Kühnel, Anita (Hrsg.)

Ein schlesisches Fräulein wird Weltbürgerin – Die Malerin und Schriftstellerin Charlotte E. Pauly in Selbstzeugnissen

Die schlesisch-deutsche Künstlerin Charlotte Elfriede Pauly (1886-1981), die in der DDR seit den 1960er Jahre für ihre Druckgrafiken bekannt war und eine nicht unbedeutende Rolle in der dortigen Kunstszene spielte, hinterließ neben ihrem bildkünstlerischen Werk zahlreiche Tagebücher, Aufzeichnungen und Briefe, die von ihrem stets bewegten Leben zeugen. Obwohl Pauly zeitlebens immer auch schriftstellerisch tätig war, Romane geschrieben und in Zeitungen veröffentlicht hat, blieb ihr literarisches Oeuvre bisher weitgehend unberücksichtigt. Der von der Kunsthistorikerin Anita Kühnel herausgegebene Band „Ein schlesisches Fräulein wird Weltbürgerin. Die Malerin und Schriftstellerin Charlotte E. Pauly in Selbstzeugnissen“ nimmt sich dieses Defizits an.

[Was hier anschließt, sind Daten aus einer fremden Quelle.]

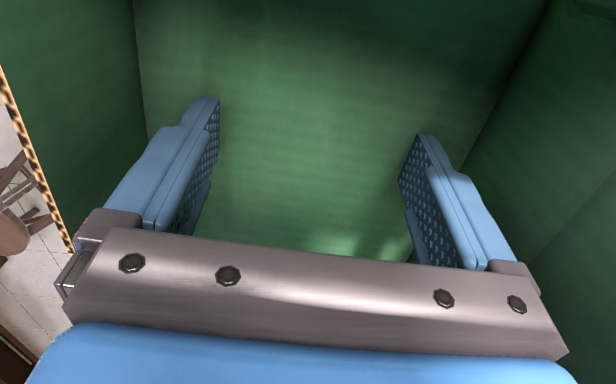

Gegliedert in fünf Kapitel, bereitet Kühnel diverse Selbstzeugnisse Paulys aus den Jahren 1912-1973 auf. Sie sind vollständig oder in Auszügen in chronologischer Reihenfolge abgedruckt. Unklar bleibt, nach welchen Kriterien die Herausgeberin ihre Auswahl getroffen hat. Der Leser muss sich also ganz auf die Expertise Kühnels als Pauly-Kennerin verlassen. Den Kapiteln vorangestellt ist eine äußerst knappe, zum Teil phrasenhafte Einleitung, in der die Herausgeberin wenig distanziert das Interesse an einer Beschäftigung mit der Person Paulys bzw. ihres literarischen Nachlasses zu wecken sucht. Tatsächlich hebt sich die Biographie der Künstlerin in mancherlei Hinsicht von den Lebensgeschichten vieler Zeitgenossinnen ab.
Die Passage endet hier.